学生時代は親が厳しかったということと、あと余りにも好きすぎて却って行けなかったという理由につき、私が生でライブを体験できたのは2018年11月の『生林檎博-不惑の余裕-』のみ。同じくらい林檎を愛している妹を連れて大阪城ホール公演に参戦したのだけれど、斎藤ネコさん率いるオケメンバーが登場した瞬間から鳥肌が止まらなくなったのを覚えている。今更生林檎博のレポをするつもりはないので省くけれど本能が流れた瞬間から文字通り阿鼻叫喚状態、この瞬間のために24年生きてきたんだと思った。

「こんなご時世」になってしまう前、祈る思いで応募したツアーは散り、大阪名古屋公演のチケットは手に入らなかった。その後まさかのツアー自体続行できない状況となり、舞台ありきの彼女らが完全再生できない閏年を迎えたことがとてもとても悔しかった。ライブにいけないことも彼女たちの運命も何もかも腹落ちさせられなくて、唯一行われた公演のあとに公表されたセトリも目の前を素通りさせた。林檎班のサイトに呟かれる彼女のコヱには明らかに心の揺らぎが見えたし、どうかこのまま表舞台から退くということだけはやめてくれと心から思った。

ドラマや映画のタイアップ曲のリリースがあり、音楽番組で姿が見えるようになると嬉しかったけれど、ライブなしに進む彼女たちの日々に何となく落ち着かない気持ちになった。私たちのために音源を出すだけでなく、彼女たちの在り様をそのまま表現できる場を早く返してくれと思った。ここだけで完結させられる音楽じゃないんだ、早く、早く。

そんな中、速報が届く。
『無観客ライブ配信&ライブビューイング決定!』

Gmail開いた瞬間もう叫んだ、心の声がキンキンだった。
少なくとも、今度こそ、揚げ足とられることのない舞台上での音楽が展開される。誰に文句も言われない、5人の音楽が鳴るのだ、絶対に観る。何を捨てても9/5に観に行きたかったが、そう上手くはいかなかった。けれど以降のライブビューイングのチケットを手に入れられる可能性を諦められず、配信のチケットは買わなかった。後々後悔するかもしれないと思いつつそれでも映画館で観る可能性に懸けたかった。
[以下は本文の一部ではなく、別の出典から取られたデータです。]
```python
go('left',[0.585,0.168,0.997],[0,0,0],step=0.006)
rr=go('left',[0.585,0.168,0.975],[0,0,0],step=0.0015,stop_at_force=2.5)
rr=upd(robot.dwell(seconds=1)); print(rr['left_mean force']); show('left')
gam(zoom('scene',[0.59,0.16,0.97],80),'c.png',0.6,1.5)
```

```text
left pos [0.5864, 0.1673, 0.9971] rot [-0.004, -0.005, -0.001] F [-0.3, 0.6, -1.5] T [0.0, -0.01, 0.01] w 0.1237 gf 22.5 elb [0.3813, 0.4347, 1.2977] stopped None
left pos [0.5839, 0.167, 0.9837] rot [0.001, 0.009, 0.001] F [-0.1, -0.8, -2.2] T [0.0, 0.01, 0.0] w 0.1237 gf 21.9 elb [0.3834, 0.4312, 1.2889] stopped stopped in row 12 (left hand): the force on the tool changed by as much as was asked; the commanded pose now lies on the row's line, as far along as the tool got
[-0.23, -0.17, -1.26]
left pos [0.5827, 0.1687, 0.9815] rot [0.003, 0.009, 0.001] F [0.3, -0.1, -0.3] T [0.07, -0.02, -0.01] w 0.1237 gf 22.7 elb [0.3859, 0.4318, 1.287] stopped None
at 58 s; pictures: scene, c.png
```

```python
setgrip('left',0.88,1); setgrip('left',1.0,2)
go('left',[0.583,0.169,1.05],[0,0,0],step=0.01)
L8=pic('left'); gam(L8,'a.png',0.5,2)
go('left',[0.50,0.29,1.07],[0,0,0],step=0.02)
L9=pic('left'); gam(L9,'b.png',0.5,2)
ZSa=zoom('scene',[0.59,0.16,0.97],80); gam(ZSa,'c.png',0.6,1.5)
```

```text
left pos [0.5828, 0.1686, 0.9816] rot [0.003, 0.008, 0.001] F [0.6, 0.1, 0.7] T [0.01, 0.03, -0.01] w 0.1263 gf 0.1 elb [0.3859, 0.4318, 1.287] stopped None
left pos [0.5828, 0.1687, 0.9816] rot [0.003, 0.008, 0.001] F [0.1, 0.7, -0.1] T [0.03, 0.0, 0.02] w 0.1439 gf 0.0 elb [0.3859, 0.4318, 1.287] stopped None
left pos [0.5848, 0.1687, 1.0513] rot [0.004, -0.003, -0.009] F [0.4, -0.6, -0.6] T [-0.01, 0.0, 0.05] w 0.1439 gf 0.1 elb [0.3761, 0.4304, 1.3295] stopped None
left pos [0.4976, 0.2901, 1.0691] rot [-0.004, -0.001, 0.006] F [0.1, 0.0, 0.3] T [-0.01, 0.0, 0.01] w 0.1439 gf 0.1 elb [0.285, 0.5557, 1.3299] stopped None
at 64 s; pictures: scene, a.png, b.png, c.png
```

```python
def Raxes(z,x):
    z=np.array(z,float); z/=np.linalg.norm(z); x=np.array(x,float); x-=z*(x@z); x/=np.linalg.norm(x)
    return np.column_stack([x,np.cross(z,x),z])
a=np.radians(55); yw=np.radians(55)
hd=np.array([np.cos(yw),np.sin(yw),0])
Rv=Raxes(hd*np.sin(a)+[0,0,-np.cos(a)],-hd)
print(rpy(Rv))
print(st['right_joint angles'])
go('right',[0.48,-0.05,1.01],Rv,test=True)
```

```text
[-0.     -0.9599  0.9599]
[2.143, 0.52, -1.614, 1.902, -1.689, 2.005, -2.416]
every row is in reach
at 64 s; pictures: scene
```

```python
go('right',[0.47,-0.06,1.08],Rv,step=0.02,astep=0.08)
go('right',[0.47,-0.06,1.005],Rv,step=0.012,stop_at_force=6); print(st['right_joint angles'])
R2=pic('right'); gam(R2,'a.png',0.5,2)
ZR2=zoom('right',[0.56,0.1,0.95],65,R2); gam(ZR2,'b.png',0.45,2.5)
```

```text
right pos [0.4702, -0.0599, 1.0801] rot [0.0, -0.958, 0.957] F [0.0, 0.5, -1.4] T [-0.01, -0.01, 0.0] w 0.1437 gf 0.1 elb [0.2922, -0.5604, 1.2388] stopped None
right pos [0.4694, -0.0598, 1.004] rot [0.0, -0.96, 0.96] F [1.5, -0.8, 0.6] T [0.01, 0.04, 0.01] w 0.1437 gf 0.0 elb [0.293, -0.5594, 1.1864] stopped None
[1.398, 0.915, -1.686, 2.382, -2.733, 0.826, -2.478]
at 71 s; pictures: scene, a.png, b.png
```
満を持しての9/12。一周回って実感湧かない感じでシートにつく。


息の根止められるかと思った

泣いた。
『新しい文明開化』が流れた瞬間感極まりすぎて喉の奥が閉じた。5秒くらいかけて眼の半分くらいを占める涙が上がってきてそのまま大粒の涙で零れた。もう待ってたよ、ずっとずっとあなたたちを待ってたよ。洪水が止まらない、誰もマスクの替えを持って行った方がいいなんて教えてくれなかったもの、水色の布地は青に変わっていたと思う。林檎が放つ余裕と緊張が同じ速度で身に迫ってくる。全部全部届いているよ、再生してくれてありがとう。間奏のギターを聞きながら急にむせた、嗚咽が出たら困ると堪えるあまり、息してなったのだと思う。
そのまま『群青日和』が始まるもんだから、頬に生まれた大河は勢いを増していく。ついに群青日和を生で(違うけど)拝める日が来たのか、こんな日が来るとは思わなかった。感激が身体を超特急で巡る。私は5歳で林檎に嵌ったけれど、事変を聴き始めたのは閃光少女がCMで流れ始め出してから。雑誌arが「おフェロ」を謳い始めるよりもはるかに前から、林檎が放つ色気は咽返るほどだったというのに私はリアルタイムで見ていなかった!!これが今でも悔やまれる。

からの『某都民』。うわーーーーーーーー
浮ちゃんの声、本当に室温26度、無音、無風のデザイナーズマンションだと思う。心地よすぎて住めると思う。わっちと浮ちゃんの声はこの世のどんな組み合わせよりも相性が良い。二人の「YOU~」を聴くためだけの歌かもしれない。『選ばれざる国民』で私は油断させられる。事変のセトリは洒落たゆるやかな曲が続く場合その後怒涛のラッシュが待ち受けている、ということを十分知っていながら、それでもとてもいい気分にされてしまう。大変だ


もうほんとに勘弁してください

『復讐』がじりじりと私の皮膚を焼く。この曲は日本語訳とライブ映像を合わせて観ると、看過できないこの世の事態を身近に感じるものだと思う。どうか多くの人にひりひりしてもらいたい。歌の世界だと割り切らず、目前にある事実とリンクさせて聴いてほしい。
『永遠の不在証明』、林檎の帽子の角度が天才的だといつも思う。「引き金を引いた途端立ち現る」という言葉がもう引き金…射抜かれちゃって釘付けになる。5人でお揃いのコート、本当に羨ましい。(欲しいけど着たいとは思わない、あれは5人のものだから)このコートに限らず、鍵盤を弾くわっちの手元が映る度、シャツの袖はわっちのためにあるものだなと思う…彼の手首から先が美しくあるために仕立て屋さんは存在するのかも…ああ…

そして…『絶体絶命』。気絶してしまうかと思った。
私の人生はこの曲とともにある。この曲に私は生かされている。解決をもたらしてくれるわけでも、大丈夫だよと言ってくれるわけでもない。兎にも角にもピンチ!と歌う。にもかかわらず決して暗くならず、いつも私の心に沿うように両手を添えてくれる。ピンクのカーリーヘアのウィッグを付けて歌ったイメージが強く、この曲はいつでも桃色のオーラを纏って心で再生される。私、林檎のタンバリンが大好物なのだけれど、ドラ息子:としちゃんとにこにこ目を合わせながら叩く二人が微笑ましすぎて…幸。この時点でまだセトリの1/3なんだけど、私体力持つのかな!?!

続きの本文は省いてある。